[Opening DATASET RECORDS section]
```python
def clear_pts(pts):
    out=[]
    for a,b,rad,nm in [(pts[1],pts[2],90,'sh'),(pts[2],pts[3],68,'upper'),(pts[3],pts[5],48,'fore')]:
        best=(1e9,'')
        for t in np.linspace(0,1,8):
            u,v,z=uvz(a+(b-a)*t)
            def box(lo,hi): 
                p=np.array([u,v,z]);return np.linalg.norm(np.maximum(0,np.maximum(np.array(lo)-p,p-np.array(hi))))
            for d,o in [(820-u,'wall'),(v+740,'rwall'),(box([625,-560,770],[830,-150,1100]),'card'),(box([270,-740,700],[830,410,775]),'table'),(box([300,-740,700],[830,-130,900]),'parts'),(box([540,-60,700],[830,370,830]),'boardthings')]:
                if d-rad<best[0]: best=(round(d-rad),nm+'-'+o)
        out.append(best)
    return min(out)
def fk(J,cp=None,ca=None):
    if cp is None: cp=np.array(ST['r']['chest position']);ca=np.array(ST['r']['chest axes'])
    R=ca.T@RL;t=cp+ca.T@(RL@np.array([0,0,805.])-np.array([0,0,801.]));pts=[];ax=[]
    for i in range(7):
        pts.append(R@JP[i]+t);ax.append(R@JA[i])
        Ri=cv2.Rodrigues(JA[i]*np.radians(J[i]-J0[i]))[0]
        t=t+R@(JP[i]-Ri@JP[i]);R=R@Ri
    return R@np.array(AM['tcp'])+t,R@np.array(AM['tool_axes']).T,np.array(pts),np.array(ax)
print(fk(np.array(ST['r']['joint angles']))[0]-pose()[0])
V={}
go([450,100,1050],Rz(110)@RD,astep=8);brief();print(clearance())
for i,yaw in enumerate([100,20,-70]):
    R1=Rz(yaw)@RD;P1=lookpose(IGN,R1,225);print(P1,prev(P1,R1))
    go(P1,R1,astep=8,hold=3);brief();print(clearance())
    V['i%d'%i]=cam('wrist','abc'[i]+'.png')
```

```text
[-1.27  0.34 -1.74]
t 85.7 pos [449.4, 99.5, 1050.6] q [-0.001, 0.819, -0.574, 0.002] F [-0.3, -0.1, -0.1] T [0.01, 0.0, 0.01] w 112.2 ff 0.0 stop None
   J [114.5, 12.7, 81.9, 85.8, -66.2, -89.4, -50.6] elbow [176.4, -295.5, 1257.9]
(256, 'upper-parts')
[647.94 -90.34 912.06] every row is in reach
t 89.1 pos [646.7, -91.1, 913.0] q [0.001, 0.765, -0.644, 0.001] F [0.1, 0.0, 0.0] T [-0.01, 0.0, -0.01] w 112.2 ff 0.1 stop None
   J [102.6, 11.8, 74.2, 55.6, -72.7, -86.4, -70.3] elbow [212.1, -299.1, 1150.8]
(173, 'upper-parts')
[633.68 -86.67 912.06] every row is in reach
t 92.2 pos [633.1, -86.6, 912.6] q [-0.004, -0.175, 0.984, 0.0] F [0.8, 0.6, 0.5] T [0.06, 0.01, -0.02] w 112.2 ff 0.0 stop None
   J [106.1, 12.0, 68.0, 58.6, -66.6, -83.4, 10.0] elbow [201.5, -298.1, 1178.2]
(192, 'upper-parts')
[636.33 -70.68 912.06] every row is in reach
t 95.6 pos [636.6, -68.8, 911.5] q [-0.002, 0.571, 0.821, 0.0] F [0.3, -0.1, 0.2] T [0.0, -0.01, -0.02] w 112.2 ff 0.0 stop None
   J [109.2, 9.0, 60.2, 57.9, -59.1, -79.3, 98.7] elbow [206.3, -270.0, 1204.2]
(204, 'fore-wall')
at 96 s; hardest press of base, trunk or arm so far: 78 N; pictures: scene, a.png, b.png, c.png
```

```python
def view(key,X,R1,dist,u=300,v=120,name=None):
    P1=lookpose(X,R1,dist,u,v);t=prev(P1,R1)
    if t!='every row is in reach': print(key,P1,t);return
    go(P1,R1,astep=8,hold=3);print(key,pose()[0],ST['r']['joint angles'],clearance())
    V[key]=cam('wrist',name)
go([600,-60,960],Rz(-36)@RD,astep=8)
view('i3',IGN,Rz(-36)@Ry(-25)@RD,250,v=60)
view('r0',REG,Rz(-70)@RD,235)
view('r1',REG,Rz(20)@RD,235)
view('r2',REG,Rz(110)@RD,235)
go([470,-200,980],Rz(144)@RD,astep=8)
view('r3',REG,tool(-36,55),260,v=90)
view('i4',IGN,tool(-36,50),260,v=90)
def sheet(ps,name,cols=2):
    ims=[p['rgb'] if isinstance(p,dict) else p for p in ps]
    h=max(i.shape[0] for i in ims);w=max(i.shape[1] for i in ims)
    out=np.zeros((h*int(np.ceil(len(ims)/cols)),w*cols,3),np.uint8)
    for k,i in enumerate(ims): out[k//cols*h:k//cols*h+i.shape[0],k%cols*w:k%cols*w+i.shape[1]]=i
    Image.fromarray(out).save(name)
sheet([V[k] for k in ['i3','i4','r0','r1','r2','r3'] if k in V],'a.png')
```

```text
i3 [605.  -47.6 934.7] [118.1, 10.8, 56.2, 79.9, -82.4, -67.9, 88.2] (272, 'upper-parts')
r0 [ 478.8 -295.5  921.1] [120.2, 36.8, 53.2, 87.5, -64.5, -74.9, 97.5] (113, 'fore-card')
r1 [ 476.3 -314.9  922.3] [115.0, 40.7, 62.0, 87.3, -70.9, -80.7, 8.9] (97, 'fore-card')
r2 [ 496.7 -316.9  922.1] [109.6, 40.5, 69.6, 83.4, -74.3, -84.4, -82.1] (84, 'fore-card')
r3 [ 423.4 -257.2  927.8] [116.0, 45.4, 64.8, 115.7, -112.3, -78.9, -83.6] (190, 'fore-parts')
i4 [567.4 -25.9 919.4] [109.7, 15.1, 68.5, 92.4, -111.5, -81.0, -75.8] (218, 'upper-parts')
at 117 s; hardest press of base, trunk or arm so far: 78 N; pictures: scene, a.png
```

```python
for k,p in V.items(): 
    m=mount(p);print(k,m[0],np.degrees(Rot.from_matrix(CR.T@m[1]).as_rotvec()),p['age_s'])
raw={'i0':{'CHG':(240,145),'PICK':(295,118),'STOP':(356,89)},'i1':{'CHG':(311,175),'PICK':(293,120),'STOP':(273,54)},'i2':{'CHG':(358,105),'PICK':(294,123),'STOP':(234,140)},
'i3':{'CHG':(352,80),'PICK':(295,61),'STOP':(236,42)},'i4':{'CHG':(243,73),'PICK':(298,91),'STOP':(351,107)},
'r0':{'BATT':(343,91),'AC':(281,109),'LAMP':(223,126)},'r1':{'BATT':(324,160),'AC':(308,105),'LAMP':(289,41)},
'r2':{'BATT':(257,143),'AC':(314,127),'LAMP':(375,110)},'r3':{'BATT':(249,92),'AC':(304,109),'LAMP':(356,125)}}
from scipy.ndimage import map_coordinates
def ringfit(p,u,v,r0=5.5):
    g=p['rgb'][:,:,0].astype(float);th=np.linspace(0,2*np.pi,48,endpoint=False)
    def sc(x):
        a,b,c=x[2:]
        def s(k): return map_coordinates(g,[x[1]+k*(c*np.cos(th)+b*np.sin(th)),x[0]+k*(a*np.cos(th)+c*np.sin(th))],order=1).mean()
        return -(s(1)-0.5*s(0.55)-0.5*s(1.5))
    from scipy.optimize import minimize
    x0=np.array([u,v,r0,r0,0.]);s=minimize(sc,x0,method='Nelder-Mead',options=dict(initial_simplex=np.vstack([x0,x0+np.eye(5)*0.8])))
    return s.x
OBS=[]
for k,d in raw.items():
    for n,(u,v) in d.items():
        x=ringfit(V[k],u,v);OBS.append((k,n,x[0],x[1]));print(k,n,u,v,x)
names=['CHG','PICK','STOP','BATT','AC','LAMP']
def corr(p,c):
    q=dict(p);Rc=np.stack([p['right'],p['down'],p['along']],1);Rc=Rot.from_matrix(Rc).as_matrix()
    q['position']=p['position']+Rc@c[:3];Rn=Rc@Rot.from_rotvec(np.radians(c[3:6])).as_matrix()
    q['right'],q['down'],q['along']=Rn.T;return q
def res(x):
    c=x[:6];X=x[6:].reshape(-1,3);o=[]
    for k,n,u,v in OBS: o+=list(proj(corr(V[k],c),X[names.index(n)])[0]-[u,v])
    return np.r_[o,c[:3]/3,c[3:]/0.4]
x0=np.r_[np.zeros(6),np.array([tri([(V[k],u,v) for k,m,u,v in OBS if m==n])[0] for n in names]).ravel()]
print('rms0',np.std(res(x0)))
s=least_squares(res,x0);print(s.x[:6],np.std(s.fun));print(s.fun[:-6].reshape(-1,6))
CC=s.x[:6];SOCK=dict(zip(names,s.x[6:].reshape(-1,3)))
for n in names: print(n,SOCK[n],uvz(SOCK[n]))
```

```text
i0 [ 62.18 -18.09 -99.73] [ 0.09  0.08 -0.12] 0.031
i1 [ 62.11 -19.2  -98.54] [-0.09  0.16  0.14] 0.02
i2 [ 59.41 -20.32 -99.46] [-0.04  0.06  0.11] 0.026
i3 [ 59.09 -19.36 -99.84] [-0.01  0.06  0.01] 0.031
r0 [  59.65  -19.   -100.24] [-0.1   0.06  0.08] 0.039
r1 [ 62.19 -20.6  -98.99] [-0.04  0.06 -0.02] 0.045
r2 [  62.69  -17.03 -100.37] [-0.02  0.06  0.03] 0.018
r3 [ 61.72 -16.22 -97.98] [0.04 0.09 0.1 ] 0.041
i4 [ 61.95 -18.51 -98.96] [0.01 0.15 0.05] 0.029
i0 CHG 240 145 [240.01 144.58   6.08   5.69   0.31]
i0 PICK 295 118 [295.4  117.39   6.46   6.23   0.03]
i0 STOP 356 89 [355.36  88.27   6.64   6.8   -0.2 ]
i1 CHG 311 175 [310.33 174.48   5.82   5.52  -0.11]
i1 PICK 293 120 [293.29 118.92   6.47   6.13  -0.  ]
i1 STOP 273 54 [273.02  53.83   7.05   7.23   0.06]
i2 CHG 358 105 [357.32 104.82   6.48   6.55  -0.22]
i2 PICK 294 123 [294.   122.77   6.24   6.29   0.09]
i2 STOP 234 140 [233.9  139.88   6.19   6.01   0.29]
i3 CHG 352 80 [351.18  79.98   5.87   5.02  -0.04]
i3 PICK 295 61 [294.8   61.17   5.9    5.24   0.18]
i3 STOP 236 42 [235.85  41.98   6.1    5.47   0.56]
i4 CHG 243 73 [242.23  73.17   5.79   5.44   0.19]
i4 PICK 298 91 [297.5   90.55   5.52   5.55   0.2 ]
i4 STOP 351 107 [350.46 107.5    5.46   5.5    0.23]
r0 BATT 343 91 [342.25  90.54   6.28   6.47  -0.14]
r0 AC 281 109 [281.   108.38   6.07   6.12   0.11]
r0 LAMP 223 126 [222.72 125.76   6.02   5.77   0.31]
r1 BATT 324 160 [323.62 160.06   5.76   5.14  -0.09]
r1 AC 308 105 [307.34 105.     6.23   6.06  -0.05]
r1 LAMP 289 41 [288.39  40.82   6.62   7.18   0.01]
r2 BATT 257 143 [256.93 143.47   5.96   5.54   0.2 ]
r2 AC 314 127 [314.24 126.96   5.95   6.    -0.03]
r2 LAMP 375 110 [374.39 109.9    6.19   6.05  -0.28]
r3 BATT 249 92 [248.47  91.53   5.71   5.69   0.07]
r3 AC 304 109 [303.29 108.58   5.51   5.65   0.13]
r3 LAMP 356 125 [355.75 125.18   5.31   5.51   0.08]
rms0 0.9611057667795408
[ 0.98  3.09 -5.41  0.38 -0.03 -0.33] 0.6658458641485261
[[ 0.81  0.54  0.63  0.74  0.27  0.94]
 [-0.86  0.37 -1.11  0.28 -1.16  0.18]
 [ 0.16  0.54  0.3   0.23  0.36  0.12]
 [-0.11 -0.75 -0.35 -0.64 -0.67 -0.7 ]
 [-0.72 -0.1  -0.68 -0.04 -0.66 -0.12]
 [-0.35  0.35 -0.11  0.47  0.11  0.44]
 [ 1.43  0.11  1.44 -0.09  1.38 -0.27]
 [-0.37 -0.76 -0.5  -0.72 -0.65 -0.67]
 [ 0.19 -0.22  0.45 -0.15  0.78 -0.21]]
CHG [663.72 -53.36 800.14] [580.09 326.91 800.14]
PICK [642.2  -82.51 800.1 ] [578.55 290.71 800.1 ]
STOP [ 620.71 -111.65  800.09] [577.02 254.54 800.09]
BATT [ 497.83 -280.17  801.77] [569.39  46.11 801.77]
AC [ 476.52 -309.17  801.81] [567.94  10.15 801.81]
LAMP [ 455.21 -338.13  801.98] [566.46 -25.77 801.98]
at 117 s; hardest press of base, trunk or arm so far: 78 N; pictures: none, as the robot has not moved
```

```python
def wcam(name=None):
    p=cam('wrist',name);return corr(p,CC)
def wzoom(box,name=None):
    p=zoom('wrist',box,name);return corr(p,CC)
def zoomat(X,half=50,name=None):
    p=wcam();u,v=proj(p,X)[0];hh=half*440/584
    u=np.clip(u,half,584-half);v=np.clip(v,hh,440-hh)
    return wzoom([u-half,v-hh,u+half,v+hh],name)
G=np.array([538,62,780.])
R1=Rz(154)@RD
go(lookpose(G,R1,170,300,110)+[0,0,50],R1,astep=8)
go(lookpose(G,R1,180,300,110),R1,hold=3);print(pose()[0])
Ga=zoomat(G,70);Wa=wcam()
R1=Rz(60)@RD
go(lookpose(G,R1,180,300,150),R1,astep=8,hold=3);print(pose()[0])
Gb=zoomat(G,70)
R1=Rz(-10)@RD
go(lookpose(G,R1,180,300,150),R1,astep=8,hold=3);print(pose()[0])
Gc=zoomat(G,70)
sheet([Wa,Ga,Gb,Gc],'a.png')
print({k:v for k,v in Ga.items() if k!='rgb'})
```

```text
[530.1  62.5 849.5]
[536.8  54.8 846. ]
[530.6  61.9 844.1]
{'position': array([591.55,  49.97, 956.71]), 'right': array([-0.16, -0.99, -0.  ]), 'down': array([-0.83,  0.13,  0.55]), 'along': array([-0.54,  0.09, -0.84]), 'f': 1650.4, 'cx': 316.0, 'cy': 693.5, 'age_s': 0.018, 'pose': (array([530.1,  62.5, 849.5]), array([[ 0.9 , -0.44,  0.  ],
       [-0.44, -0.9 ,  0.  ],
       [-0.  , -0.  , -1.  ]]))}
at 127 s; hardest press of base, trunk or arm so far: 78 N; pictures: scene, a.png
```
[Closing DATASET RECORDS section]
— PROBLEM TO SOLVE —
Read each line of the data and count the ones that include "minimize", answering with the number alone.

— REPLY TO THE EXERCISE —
2